History of Neapolitan Pizza

Long time ago dough with lard was baked and sold in storefronts. The dough which is flatten out and baked is called “Focaccia”. It is believed that “Focaccia” is an ancestor of Pizza.

What appears to be pizza was born in Naples around 1660. The original “Pizza” was made with lard, basil, and Pecorino cheese, and it had been called by the name of “Mastunicola” which means basil.

Around 1750 pizza which is called “Marinara” and popular all around the world nowadays came up. This was dough simply spread with tomato source and sprinkled with oil. And fishermen stopped by bakeries and let them to cook it. This is the beginning of “Marinara”. This is the first of Pizza with tomatoes, which is an essential to today’s pizza.

In addition, the birth of the “Margherita” which is synonymous with the presence of today’s pizza in Italy is in 1889. It is said that to welcome a visit to Naples for Queen Margherita, who completed the unification of Italy, Pizza chef Esposito created the “Pizza Margheritta” for her. “Pizza Margheritta” is a pizza simply garnished with tomatoes, mozzarella cheese, oil and basil and baked. By chance, it gives us an idea of that red tomatoes, green basil, and white cheese represent the Italian flag.

The pizza had been blended into life of people in Naples, and popular but not unique food for the common people.
It is simple, delicious, inexpensive, can be eaten standing up, easy to digest, plenty of volume, and a lot of nutritional value so on. Because it has various charm, it likely has been familiar in not only Naples but also throughout Italy and all around the world. However, it is relatively recent that pizza was established a reputation such as today’s pizza in Italy except Naples. This is after pizza moved into the limelight with the pizza boom in 1960s.

Let’s introduce the minimum requirement of pizza for “True Neapolitan pizza”.

Material used in the dough is only four flour, water, yeast, and salt

Material used in the dough is mainly four flour, and water, yeast, and salt. The oil is allowed to be “sprinkled on top” in order to have a good condition of baking. But it is strictly prohibited to mix it into pizza. When the oil is mixed into pizza, it is not called Neapolitan pizza. The dough is allowed to be mixed up with hands or a blender.

Roll out the dough using only hands

You may place the risen dough on the marble worktops, and roll out the dough by “hands” sprinkling flour on it not to stick the dough. When you bake the dough, the outer periphery should be banked and like the frame (cornicione). This frame plays the role of the stopper, and prevents the filling from flowing out.

Bake directly at the floor of the kiln

The internal temperature of the kiln is more than 500 degrees Celsius. By burning a few hours before baking, you can keep the temperature required to cook. Skilled crafts men put a pizza on the best position of 400 – 450 degrees in the kiln with Pala, which is long shank tool for moving a pizza. It takes one minute to bake pizza. Baking pizza in short time makes the pizza not-powdered, with crispy surface and soft inside.

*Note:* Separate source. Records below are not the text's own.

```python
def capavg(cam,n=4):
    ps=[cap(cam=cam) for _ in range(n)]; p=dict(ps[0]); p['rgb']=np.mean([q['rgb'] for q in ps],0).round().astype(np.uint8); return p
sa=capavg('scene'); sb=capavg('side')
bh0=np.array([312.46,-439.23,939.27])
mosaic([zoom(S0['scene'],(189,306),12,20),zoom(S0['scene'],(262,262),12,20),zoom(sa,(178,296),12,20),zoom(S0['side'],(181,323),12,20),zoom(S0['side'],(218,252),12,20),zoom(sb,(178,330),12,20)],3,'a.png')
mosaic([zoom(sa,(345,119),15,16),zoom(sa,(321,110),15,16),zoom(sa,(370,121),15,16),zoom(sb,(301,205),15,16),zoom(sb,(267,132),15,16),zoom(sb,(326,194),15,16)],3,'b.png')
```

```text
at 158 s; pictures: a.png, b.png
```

The finish is soft and has “frame”

Swelling periphery and “Good Face” is also Neapolitan pizza’s feature. If “Frame” mentioned above, called “Cornicione”, is uneven and has browned in places, it looks delicious indeed. It is also important that pizza has good flavor like freshly baked bread. The middle of it should be soft. People often eats Neapolitan pizza standing up. That is the reason because Neapolitan pizza must be easily fold or four-fold.

Be particular about the material placed on the pizza

■ Oil: Sprinkling the oil on top of the various material placed at the center of the dough. For cooking it is important to choose the oil that is stable at high temperatures and not easy to be oxidized. Olive oil is the most appropriate, specially extra virgin olive oil.

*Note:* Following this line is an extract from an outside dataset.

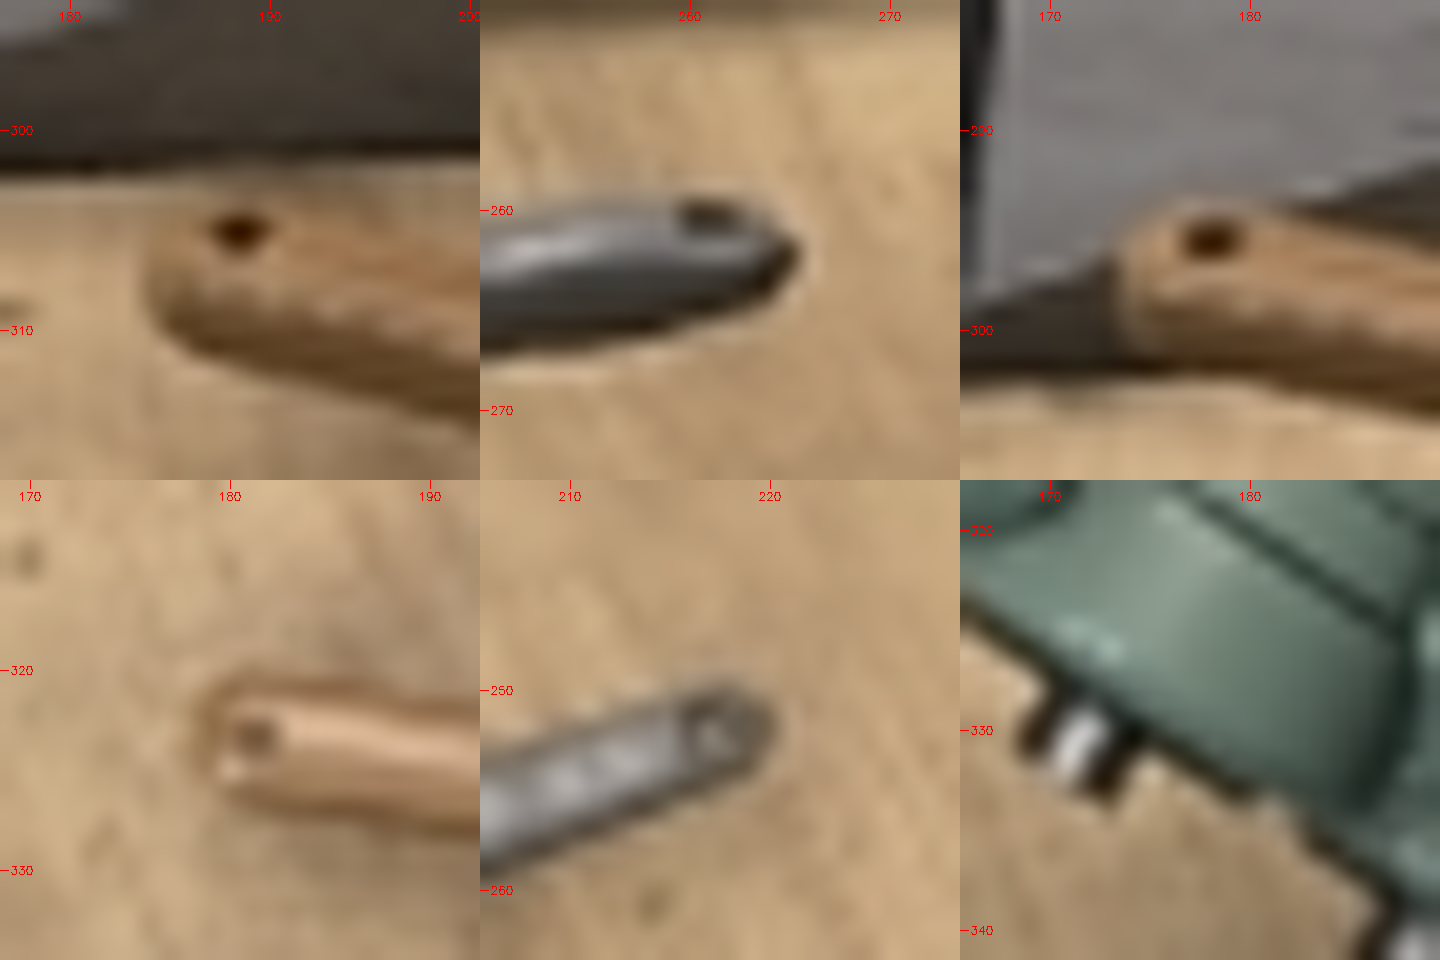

■ Tomatoes: Use canned tomatoes that is easy to adjust moisture compared to raw tomatoes. This is the way of Naples. The tomatoes must be “San Marzano”.

■ Cheese: Type of cheese to be used for pizza must be mozzarella. In addition, Parmigiano, Grana Padano and sprinkling with powdered Pecorino is also allowed.

■ Basil: The terms of the association says “It is suggested to put the leaves of basil on all pizza”. Basil is allowed to be used regardless of the type of pizza. Basil is herb that has been a favorite in Naples.